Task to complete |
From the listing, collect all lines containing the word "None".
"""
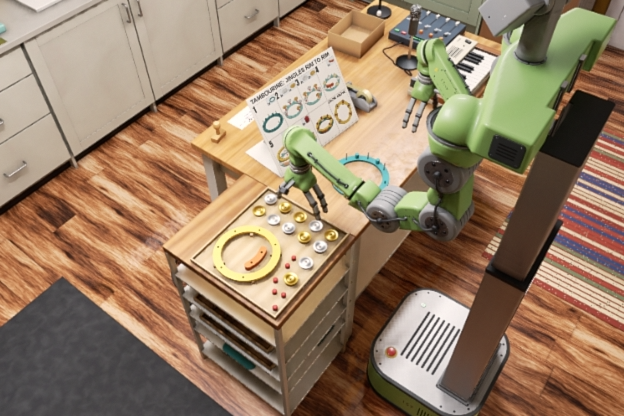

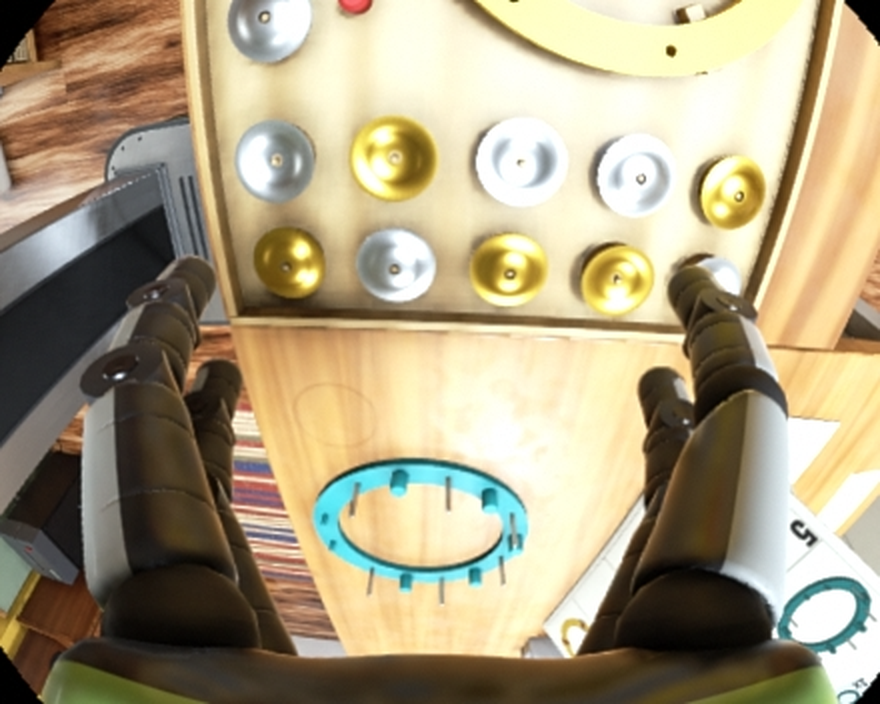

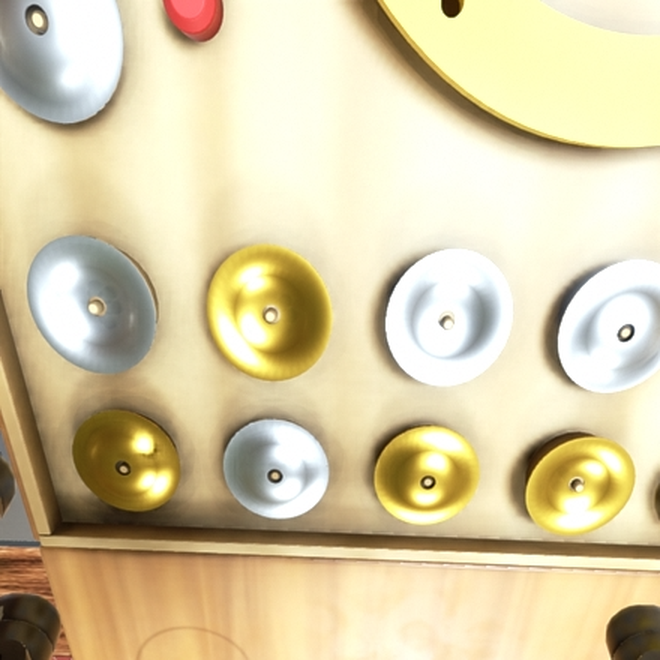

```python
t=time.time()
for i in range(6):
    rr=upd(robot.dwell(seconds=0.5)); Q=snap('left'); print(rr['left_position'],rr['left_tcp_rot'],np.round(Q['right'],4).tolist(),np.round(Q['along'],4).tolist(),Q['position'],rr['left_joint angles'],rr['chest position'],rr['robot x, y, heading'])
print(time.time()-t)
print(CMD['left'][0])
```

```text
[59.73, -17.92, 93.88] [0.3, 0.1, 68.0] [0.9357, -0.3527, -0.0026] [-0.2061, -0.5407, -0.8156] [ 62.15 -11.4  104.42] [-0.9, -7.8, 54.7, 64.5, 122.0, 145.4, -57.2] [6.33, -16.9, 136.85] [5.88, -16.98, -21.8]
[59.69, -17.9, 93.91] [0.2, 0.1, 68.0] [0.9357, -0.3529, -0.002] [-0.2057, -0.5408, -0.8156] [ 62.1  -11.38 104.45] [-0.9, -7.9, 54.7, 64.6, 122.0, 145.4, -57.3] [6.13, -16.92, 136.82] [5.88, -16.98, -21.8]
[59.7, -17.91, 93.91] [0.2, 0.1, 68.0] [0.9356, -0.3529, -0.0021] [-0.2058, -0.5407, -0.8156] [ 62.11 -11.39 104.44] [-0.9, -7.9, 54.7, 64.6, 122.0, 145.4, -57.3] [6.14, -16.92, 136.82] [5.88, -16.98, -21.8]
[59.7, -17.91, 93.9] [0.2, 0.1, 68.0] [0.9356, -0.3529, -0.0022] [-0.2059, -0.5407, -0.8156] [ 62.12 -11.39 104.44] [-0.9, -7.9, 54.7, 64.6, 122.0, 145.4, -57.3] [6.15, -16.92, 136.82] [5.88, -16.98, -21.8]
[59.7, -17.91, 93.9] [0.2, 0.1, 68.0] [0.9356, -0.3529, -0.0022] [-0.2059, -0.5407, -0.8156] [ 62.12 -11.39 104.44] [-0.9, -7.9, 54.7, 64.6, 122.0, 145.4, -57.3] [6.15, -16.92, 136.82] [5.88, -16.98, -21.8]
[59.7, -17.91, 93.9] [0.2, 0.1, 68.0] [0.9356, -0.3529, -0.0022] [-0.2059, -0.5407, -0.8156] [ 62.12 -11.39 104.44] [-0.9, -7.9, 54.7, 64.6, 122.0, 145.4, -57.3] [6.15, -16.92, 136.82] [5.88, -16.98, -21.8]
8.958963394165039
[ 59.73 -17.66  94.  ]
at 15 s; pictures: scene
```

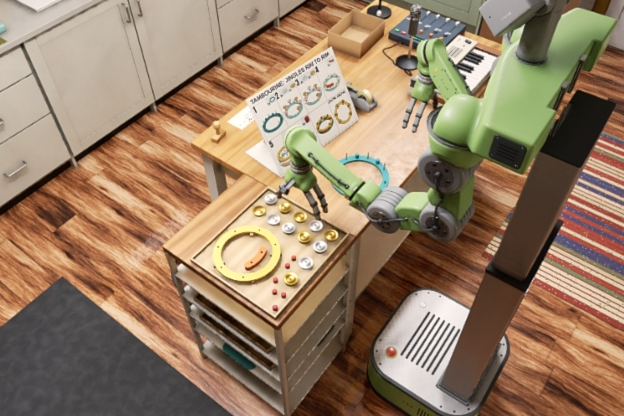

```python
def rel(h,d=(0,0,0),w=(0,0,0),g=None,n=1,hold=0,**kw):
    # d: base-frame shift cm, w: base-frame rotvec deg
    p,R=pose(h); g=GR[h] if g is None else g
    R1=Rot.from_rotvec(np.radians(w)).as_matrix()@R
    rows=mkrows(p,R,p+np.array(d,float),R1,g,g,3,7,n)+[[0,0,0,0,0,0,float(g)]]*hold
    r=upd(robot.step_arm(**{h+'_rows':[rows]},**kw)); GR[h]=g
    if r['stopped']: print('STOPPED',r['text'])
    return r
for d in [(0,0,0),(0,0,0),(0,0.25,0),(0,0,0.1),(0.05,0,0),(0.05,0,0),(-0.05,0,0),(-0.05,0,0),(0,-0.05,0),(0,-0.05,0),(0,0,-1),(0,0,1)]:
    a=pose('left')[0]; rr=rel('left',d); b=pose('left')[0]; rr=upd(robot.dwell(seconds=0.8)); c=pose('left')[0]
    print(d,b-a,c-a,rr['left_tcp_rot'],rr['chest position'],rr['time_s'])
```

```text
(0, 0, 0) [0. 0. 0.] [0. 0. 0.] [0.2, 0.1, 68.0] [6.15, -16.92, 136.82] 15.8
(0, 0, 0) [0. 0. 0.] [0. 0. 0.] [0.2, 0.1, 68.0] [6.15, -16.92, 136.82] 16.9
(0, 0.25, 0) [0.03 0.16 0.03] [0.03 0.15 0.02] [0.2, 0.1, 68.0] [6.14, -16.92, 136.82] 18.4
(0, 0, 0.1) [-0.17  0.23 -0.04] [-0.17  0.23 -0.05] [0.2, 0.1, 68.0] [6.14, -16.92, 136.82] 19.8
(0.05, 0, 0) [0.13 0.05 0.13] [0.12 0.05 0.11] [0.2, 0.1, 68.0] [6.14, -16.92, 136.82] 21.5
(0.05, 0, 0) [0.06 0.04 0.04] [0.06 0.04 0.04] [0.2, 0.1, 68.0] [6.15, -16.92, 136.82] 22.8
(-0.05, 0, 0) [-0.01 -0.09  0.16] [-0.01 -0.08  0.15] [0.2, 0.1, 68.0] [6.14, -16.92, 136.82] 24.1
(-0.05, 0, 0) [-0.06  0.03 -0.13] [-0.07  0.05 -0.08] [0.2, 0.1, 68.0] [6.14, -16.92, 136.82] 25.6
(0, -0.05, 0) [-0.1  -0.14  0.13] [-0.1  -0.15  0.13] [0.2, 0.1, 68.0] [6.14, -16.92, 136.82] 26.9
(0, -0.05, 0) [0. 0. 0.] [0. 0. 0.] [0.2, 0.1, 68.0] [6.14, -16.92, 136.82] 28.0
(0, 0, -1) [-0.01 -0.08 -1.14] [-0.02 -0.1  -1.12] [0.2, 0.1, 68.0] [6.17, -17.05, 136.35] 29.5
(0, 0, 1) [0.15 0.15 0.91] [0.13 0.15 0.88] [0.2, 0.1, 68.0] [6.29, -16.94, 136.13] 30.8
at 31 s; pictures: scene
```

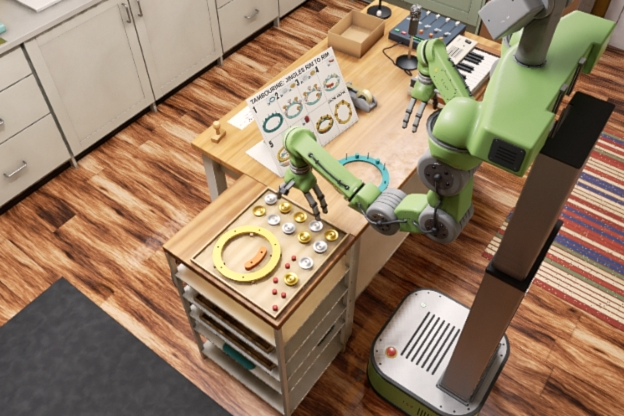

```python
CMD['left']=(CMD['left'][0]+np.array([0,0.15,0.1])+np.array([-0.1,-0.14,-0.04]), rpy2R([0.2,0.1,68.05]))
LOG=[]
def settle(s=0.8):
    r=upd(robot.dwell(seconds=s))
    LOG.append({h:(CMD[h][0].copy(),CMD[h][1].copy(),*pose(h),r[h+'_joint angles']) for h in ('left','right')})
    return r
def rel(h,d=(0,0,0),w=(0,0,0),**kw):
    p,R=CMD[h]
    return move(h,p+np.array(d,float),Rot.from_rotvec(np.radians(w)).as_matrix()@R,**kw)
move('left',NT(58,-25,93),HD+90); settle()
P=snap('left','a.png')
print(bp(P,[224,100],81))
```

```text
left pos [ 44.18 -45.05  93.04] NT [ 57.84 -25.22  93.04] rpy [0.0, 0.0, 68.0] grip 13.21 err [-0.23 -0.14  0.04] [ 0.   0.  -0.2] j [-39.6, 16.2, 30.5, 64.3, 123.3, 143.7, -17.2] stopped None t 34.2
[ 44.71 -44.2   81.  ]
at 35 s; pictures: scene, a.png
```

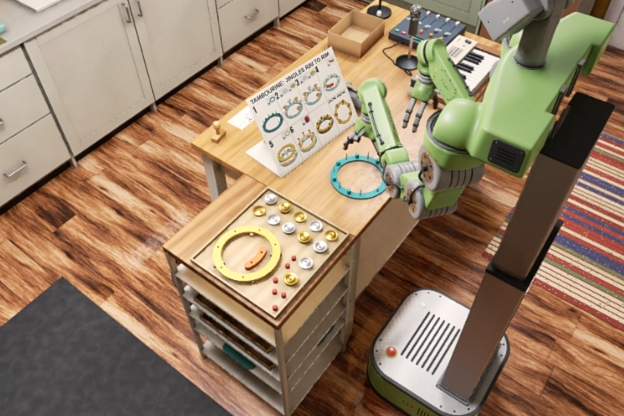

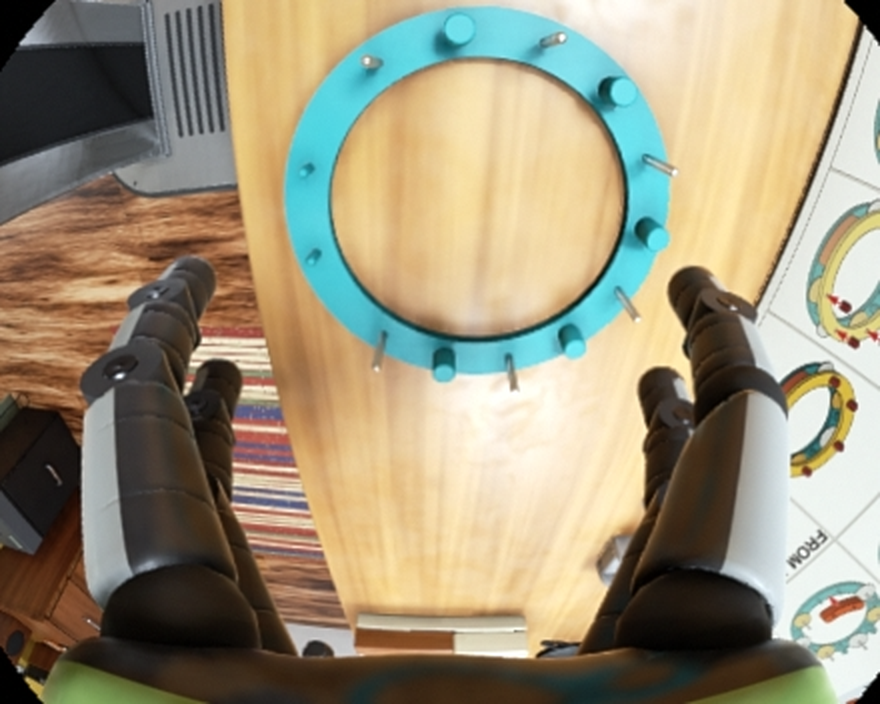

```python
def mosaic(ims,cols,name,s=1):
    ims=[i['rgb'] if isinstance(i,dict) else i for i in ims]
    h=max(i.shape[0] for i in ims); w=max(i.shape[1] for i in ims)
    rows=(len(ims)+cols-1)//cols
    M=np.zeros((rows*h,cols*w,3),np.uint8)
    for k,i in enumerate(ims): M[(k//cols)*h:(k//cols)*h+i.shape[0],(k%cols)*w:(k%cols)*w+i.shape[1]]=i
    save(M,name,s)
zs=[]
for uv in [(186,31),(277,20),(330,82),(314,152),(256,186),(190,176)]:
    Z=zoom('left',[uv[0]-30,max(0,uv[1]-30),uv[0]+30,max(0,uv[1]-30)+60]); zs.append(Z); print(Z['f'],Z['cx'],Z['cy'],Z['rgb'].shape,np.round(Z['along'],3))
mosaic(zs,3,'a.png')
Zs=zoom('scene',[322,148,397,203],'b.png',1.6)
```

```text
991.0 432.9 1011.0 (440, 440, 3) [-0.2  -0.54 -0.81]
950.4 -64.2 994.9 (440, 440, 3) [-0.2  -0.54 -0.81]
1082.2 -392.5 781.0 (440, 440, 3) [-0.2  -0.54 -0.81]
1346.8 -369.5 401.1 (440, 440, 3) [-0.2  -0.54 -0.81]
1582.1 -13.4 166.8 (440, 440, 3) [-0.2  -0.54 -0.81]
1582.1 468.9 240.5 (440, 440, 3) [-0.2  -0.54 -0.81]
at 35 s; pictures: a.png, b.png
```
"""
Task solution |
def rel(h,d=(0,0,0),w=(0,0,0),g=None,n=1,hold=0,**kw):
    p,R=pose(h); g=GR[h] if g is None else g
left pos [ 44.18 -45.05  93.04] NT [ 57.84 -25.22  93.04] rpy [0.0, 0.0, 68.0] grip 13.21 err [-0.23 -0.14  0.04] [ 0.   0.  -0.2] j [-39.6, 16.2, 30.5, 64.3, 123.3, 143.7, -17.2] stopped None t 34.2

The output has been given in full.